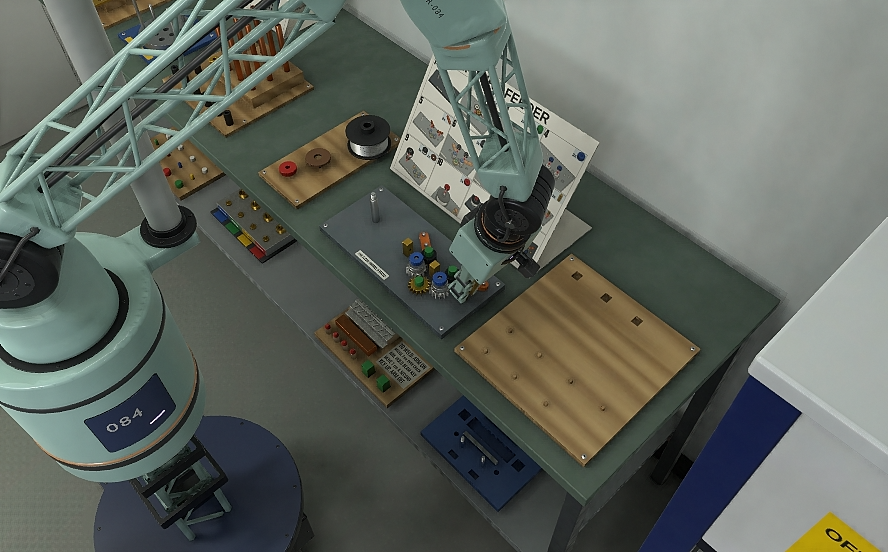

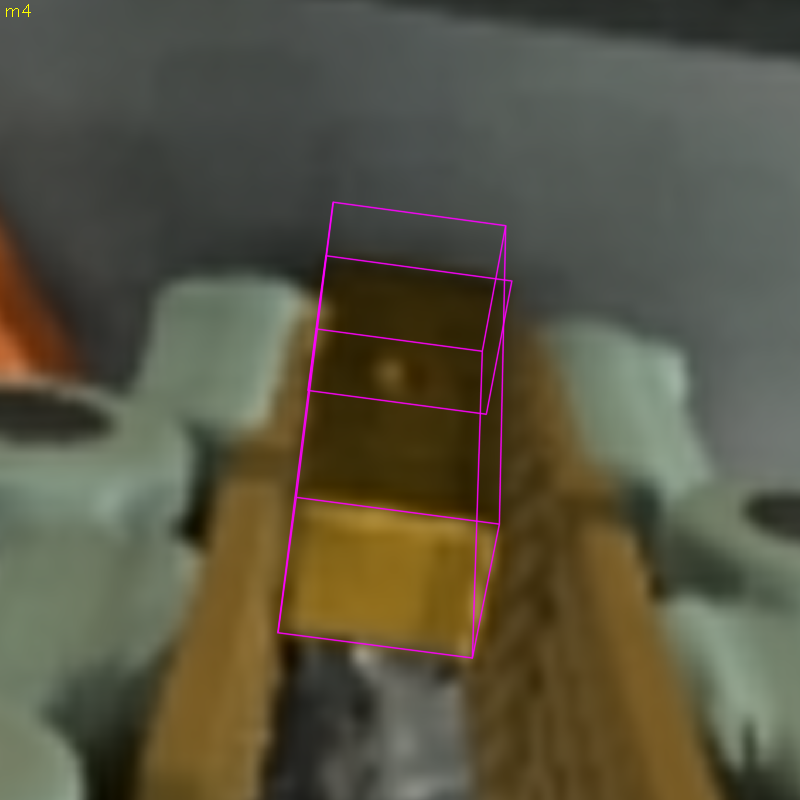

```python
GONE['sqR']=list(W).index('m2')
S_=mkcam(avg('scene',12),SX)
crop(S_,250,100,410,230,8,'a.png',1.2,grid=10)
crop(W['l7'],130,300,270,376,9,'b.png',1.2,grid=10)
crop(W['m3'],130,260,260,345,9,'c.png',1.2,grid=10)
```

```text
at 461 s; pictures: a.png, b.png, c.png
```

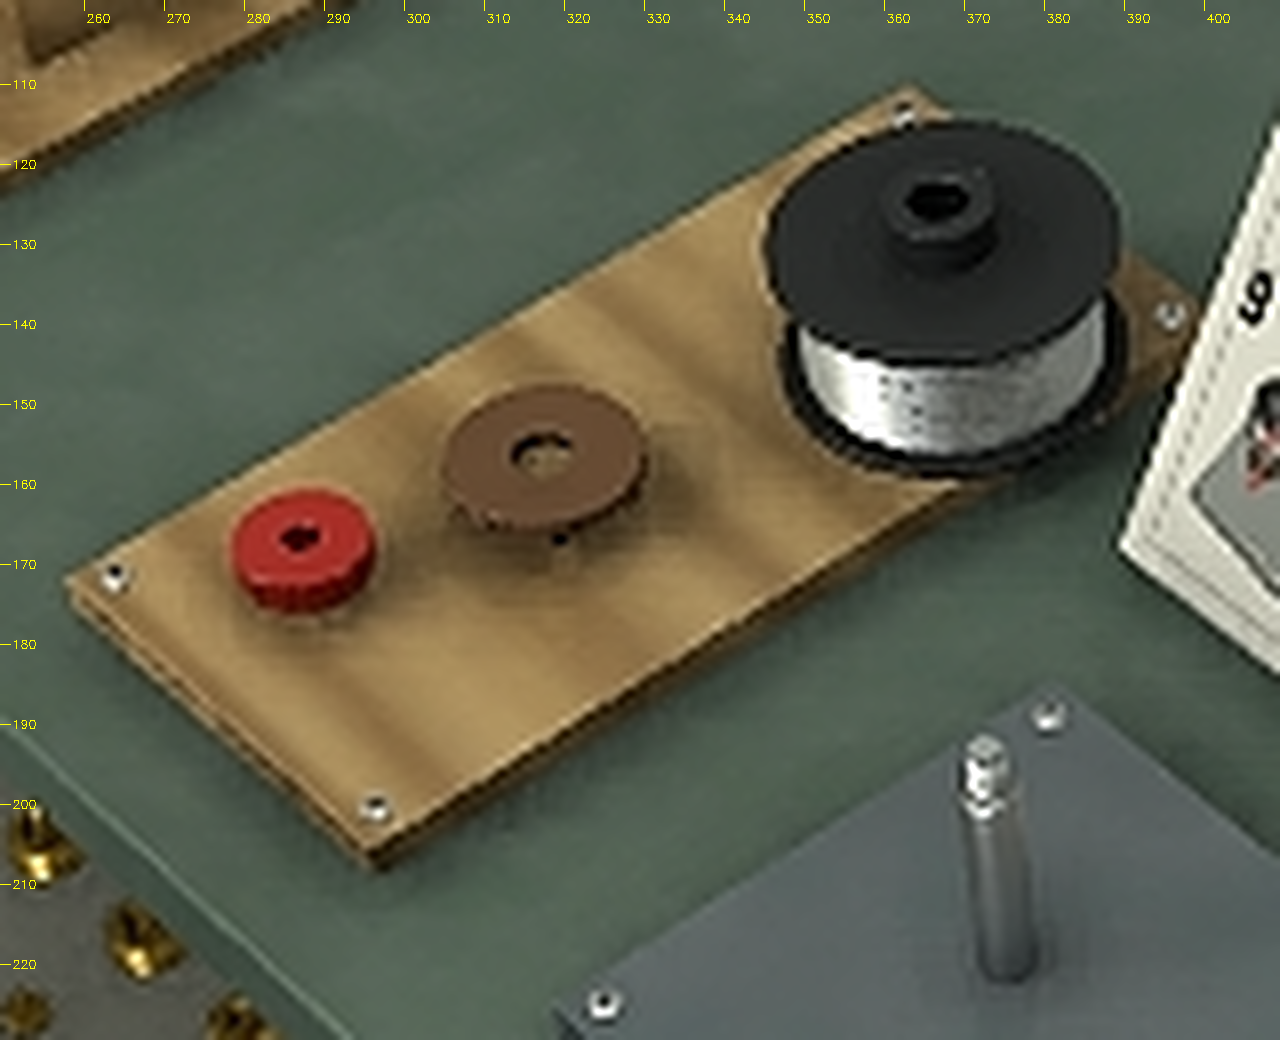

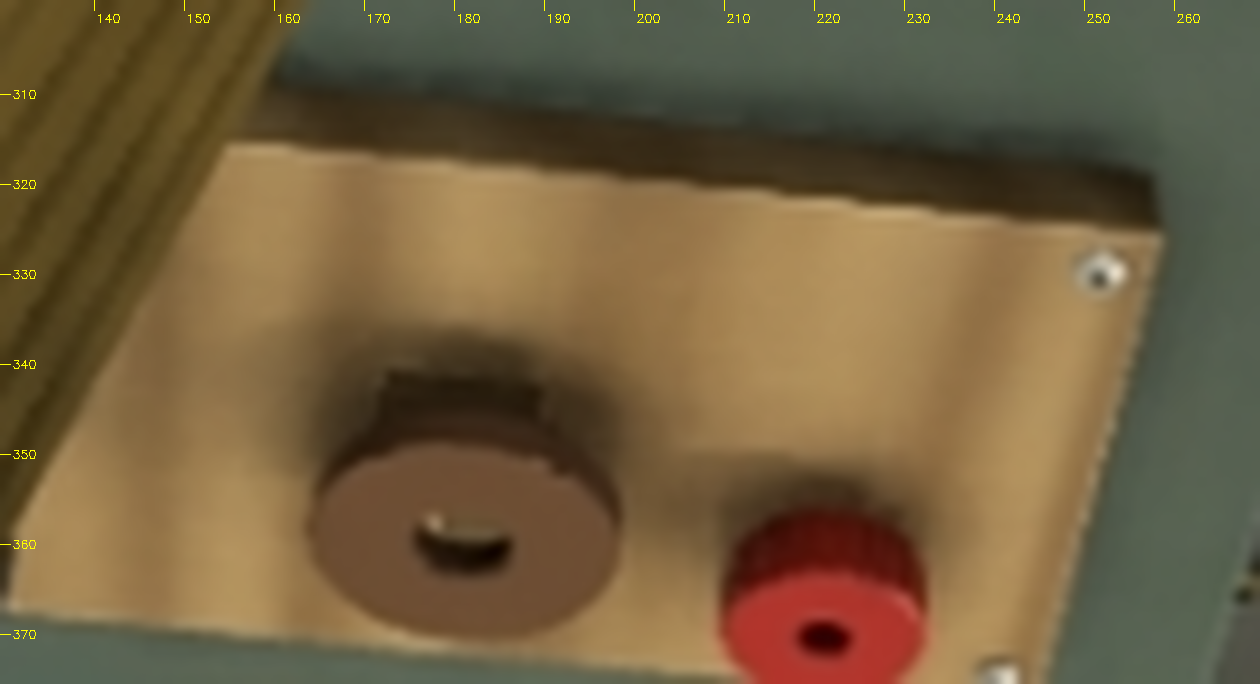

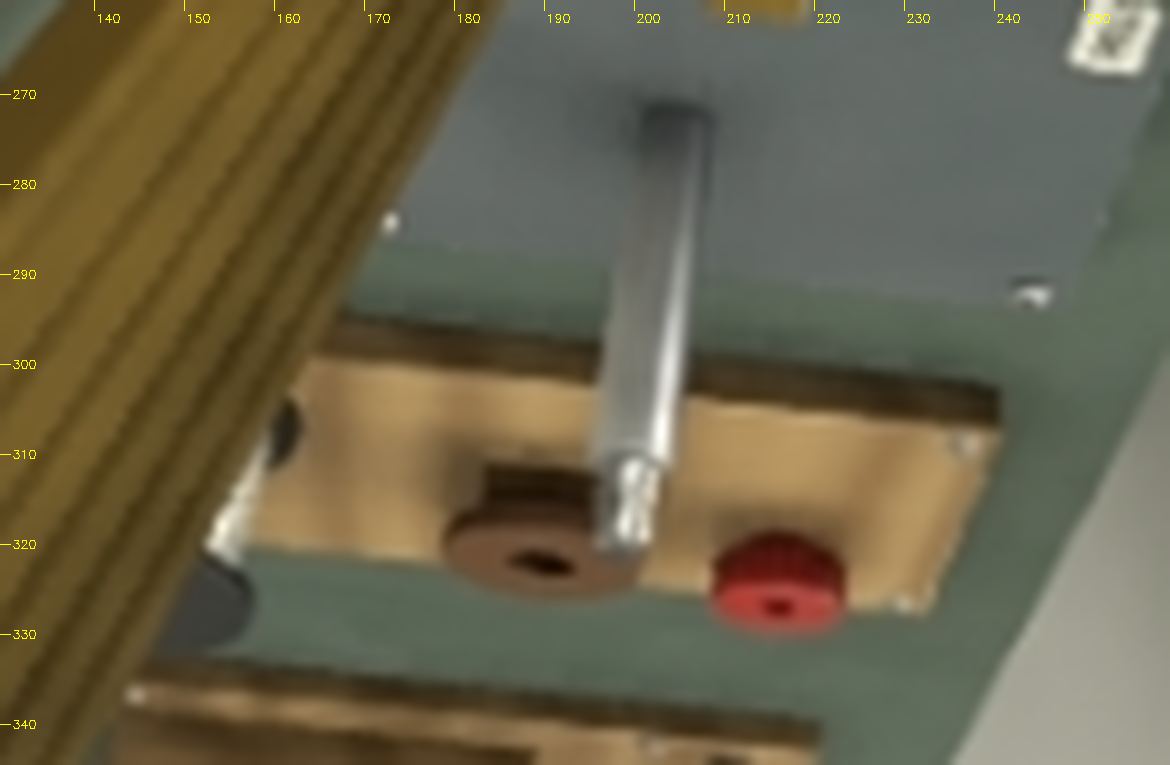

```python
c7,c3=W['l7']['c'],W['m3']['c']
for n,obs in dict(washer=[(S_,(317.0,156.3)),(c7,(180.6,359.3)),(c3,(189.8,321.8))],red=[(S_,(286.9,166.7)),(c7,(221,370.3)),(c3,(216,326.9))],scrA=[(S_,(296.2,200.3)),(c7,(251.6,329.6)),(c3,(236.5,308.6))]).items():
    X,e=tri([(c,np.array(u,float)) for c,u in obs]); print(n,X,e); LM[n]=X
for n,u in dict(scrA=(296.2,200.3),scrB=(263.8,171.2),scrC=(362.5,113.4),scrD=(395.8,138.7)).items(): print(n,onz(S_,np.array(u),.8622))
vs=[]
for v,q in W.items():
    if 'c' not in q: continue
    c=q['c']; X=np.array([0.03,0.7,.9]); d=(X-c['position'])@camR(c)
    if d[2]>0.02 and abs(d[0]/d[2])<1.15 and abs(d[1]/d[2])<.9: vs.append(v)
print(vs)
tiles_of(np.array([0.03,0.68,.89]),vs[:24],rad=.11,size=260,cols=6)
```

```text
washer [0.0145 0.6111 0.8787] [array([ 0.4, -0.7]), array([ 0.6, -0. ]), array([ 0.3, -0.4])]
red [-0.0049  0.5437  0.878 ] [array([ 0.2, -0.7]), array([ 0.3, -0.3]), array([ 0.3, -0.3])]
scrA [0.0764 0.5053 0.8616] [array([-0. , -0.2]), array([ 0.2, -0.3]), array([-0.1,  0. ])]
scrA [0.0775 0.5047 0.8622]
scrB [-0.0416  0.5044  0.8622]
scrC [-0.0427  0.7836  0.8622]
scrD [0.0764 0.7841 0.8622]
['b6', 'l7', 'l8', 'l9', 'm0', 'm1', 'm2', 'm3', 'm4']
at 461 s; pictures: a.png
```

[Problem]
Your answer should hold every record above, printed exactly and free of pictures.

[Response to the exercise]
```python
GONE['sqR']=list(W).index('m2')
S_=mkcam(avg('scene',12),SX)
crop(S_,250,100,410,230,8,'a.png',1.2,grid=10)
crop(W['l7'],130,300,270,376,9,'b.png',1.2,grid=10)
crop(W['m3'],130,260,260,345,9,'c.png',1.2,grid=10)
```

```text
at 461 s; pictures: a.png, b.png, c.png
```




```python
c7,c3=W['l7']['c'],W['m3']['c']
for n,obs in dict(washer=[(S_,(317.0,156.3)),(c7,(180.6,359.3)),(c3,(189.8,321.8))],red=[(S_,(286.9,166.7)),(c7,(221,370.3)),(c3,(216,326.9))],scrA=[(S_,(296.2,200.3)),(c7,(251.6,329.6)),(c3,(236.5,308.6))]).items():
    X,e=tri([(c,np.array(u,float)) for c,u in obs]); print(n,X,e); LM[n]=X
for n,u in dict(scrA=(296.2,200.3),scrB=(263.8,171.2),scrC=(362.5,113.4),scrD=(395.8,138.7)).items(): print(n,onz(S_,np.array(u),.8622))
vs=[]
for v,q in W.items():
    if 'c' not in q: continue
    c=q['c']; X=np.array([0.03,0.7,.9]); d=(X-c['position'])@camR(c)
    if d[2]>0.02 and abs(d[0]/d[2])<1.15 and abs(d[1]/d[2])<.9: vs.append(v)
print(vs)
tiles_of(np.array([0.03,0.68,.89]),vs[:24],rad=.11,size=260,cols=6)
```

```text
washer [0.0145 0.6111 0.8787] [array([ 0.4, -0.7]), array([ 0.6, -0. ]), array([ 0.3, -0.4])]
red [-0.0049  0.5437  0.878 ] [array([ 0.2, -0.7]), array([ 0.3, -0.3]), array([ 0.3, -0.3])]
scrA [0.0764 0.5053 0.8616] [array([-0. , -0.2]), array([ 0.2, -0.3]), array([-0.1,  0. ])]
scrA [0.0775 0.5047 0.8622]
scrB [-0.0416  0.5044  0.8622]
scrC [-0.0427  0.7836  0.8622]
scrD [0.0764 0.7841 0.8622]
['b6', 'l7', 'l8', 'l9', 'm0', 'm1', 'm2', 'm3', 'm4']
at 461 s; pictures: a.png
```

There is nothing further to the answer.